Gözlerimi açıyorum. Binanın girişinde cüsseli bir adam karşılıyor bizi. Elindeki defterden randevumuzu doğruladıktan sonra Cemil Çakmak’ın odasına götürüyor. Odadan girince kristal avizeyi görüyorum ilk. Avizede dikkat çeken bir şey yok. Sağımızda Gece Kuşları tablosu asılı.. Cemil Çakmak deri koltuğunda oturuyor. Hemen önünde mermer bir masa var. Masanın üstünde üç beş belge var. Masada ya da masanın çekmecesinde olamaz. Bu kadar göz önünde değildir. Yerdeki Milas halının desenlerine daha bir dikkatle bakıyorum bu defa. Bir önemi yok belki ama ne görürsem incelemek istiyorum. Hiçbir şeyi kaçıramam. Cemil Çakmak ile aynı diyaloglar yaşanıyor. Odadan çıkarken fark ediyorum. Girişte dikkatimi çekmişti. Tablo. Gözlerimi kapıyorum.

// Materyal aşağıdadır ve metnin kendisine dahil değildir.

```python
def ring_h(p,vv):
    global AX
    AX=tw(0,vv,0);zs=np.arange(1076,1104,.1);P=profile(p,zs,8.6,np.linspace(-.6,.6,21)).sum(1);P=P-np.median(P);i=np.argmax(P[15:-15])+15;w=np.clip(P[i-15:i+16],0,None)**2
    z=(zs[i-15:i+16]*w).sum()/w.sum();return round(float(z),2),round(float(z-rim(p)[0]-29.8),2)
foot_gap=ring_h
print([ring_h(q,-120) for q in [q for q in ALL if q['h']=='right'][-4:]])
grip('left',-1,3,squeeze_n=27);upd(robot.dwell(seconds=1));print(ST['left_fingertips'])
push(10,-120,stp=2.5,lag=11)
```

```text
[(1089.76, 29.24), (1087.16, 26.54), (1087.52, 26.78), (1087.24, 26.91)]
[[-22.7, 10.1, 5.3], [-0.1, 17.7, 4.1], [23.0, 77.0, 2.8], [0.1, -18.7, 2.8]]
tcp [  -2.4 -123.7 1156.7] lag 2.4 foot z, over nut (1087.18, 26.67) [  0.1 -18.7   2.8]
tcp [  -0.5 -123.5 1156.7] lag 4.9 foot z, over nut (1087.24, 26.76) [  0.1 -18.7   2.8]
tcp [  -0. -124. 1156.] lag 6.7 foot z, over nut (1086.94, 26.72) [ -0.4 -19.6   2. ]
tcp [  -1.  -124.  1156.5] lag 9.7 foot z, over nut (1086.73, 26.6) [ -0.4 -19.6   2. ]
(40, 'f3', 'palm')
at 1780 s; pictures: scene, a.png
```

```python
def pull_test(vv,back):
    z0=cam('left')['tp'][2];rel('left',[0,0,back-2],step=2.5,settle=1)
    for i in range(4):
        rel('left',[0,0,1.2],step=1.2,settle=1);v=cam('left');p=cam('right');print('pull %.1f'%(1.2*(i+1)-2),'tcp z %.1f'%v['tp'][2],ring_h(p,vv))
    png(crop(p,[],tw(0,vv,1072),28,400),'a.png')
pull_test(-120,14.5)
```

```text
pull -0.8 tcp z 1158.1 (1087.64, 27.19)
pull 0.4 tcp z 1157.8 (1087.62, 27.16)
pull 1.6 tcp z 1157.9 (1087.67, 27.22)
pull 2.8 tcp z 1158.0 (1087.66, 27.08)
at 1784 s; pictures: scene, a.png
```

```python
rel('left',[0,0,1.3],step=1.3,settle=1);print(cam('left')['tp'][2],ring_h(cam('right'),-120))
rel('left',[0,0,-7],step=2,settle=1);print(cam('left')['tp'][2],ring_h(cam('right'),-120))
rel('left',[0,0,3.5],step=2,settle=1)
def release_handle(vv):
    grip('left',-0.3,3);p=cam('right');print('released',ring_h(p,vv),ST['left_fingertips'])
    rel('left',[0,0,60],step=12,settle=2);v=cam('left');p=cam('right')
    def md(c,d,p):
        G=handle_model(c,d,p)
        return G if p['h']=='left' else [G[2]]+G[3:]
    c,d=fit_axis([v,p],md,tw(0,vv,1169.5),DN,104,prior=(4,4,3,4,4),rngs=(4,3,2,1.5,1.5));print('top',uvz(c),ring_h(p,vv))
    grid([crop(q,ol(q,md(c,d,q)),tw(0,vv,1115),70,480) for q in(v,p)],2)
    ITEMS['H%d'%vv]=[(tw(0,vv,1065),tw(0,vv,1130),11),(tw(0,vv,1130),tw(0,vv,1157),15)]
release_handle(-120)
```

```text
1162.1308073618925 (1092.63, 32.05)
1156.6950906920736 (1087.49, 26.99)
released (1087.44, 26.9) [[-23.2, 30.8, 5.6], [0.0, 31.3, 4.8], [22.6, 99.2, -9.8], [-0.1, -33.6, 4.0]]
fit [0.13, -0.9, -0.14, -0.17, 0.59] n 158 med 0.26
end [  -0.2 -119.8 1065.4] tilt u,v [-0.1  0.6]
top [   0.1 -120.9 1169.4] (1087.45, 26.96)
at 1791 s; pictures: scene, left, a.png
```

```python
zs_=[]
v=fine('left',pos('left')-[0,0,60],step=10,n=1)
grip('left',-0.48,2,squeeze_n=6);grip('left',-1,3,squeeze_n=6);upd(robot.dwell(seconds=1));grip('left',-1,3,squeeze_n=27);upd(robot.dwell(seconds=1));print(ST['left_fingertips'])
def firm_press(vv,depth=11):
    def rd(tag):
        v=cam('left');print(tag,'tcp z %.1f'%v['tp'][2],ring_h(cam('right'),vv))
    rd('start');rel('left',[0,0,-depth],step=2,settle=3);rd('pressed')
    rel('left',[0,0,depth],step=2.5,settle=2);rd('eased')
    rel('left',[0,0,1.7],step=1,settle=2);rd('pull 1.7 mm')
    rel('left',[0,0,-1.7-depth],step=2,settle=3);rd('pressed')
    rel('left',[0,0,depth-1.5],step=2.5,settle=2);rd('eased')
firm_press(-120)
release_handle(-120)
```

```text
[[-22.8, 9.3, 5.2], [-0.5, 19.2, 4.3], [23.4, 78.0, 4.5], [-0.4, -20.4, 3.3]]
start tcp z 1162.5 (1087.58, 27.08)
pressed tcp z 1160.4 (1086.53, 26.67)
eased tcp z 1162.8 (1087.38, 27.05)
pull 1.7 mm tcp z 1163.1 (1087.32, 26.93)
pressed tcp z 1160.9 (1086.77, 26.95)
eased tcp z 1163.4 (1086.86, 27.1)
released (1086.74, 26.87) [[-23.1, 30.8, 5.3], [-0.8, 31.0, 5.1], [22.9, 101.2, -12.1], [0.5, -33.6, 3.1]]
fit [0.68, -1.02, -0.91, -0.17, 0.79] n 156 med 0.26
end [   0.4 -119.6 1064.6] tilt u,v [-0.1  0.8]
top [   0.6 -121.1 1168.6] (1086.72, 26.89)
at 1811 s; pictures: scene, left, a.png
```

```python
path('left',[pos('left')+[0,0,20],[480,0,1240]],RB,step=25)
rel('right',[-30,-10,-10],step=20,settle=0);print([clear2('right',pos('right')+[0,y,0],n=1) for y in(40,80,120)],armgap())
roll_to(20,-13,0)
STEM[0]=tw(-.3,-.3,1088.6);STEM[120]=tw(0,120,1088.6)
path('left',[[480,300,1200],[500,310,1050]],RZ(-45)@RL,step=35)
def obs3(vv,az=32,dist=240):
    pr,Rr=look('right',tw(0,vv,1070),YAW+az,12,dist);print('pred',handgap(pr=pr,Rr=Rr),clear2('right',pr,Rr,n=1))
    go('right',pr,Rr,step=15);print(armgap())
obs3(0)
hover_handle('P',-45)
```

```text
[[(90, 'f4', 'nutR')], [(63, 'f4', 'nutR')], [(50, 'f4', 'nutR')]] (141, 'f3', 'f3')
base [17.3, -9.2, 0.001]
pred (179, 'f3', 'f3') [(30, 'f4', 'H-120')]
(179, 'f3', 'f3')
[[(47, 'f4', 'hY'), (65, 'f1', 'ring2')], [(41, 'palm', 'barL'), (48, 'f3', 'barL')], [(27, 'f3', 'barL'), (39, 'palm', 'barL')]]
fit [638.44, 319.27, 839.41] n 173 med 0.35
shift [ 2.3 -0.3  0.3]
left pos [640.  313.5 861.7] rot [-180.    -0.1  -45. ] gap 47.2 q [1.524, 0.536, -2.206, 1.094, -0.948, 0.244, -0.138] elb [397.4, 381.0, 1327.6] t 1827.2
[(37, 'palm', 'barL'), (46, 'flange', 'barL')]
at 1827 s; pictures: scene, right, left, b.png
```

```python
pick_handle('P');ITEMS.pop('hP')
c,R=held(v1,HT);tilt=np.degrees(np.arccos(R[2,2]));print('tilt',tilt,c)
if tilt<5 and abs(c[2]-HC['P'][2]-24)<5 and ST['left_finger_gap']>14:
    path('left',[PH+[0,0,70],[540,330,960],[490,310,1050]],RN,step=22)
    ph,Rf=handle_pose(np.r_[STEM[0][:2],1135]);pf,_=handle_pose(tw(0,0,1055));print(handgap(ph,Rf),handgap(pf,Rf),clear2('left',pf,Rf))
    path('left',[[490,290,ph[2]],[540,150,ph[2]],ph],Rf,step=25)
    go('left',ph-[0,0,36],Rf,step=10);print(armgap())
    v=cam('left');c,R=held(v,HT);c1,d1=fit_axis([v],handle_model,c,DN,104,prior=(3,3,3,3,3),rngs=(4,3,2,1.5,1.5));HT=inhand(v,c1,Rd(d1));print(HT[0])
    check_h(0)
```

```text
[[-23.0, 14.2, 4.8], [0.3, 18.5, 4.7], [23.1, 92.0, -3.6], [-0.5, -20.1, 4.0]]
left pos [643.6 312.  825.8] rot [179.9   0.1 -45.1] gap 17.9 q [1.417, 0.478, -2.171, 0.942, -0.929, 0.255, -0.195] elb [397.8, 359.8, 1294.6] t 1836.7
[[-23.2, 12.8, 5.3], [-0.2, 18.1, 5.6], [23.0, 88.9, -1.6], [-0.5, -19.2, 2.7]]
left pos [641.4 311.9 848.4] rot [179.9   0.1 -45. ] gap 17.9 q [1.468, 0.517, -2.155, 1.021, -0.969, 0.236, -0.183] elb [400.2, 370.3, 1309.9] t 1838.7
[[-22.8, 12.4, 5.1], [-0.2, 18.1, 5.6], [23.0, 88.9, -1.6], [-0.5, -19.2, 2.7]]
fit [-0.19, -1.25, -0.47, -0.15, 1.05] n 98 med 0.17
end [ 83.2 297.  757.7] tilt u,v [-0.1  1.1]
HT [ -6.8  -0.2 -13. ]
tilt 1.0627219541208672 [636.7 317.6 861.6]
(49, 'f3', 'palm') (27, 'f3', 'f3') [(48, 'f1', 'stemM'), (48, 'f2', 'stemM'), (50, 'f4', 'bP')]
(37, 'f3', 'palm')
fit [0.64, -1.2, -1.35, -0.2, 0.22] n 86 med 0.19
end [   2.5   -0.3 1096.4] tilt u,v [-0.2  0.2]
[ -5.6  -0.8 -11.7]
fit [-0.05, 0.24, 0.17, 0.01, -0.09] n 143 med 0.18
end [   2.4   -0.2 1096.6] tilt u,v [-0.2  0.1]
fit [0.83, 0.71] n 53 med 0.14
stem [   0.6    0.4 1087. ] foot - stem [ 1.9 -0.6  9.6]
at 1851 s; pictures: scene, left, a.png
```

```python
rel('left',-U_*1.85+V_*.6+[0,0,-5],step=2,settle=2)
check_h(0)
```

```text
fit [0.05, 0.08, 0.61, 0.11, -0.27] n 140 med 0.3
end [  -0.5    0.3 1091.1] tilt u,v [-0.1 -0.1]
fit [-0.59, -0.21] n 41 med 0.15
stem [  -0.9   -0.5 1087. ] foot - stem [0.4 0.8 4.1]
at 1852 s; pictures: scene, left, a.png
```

Gözlerimi açıyorum. Başımda avukat hanımla birlikte birkaç kişi daha var. Polisler ve sağlık çalışanları. “Tablo” diyorum. “Tabloya bakın. Cemil Çakmak’ın odasında.” Polisler önden biz onların arkasından gidiyoruz. Tabloyu yerinden kaldırdıklarında boş duvar duruyor. Hiçbir şey yok dercesine bana bakarlarken kâğıdı yırtıyorum. Kâğıdın arkasında bir çelik kasa var. Polisler dahil herkes çok şaşırıyor.

VI.

Gazetemiz Farabi Çetesi baskınını haber yaptıktan sonra birkaç yerden teklif alıyorum. Yerel gazete de olsa bırakmaya niyetim yok. Nilüfer Hanım da bürosundan ayrılıp bireysel çalışmaya başlıyor. Sanırım bundan sonra ikimiz daha yakın olacağız.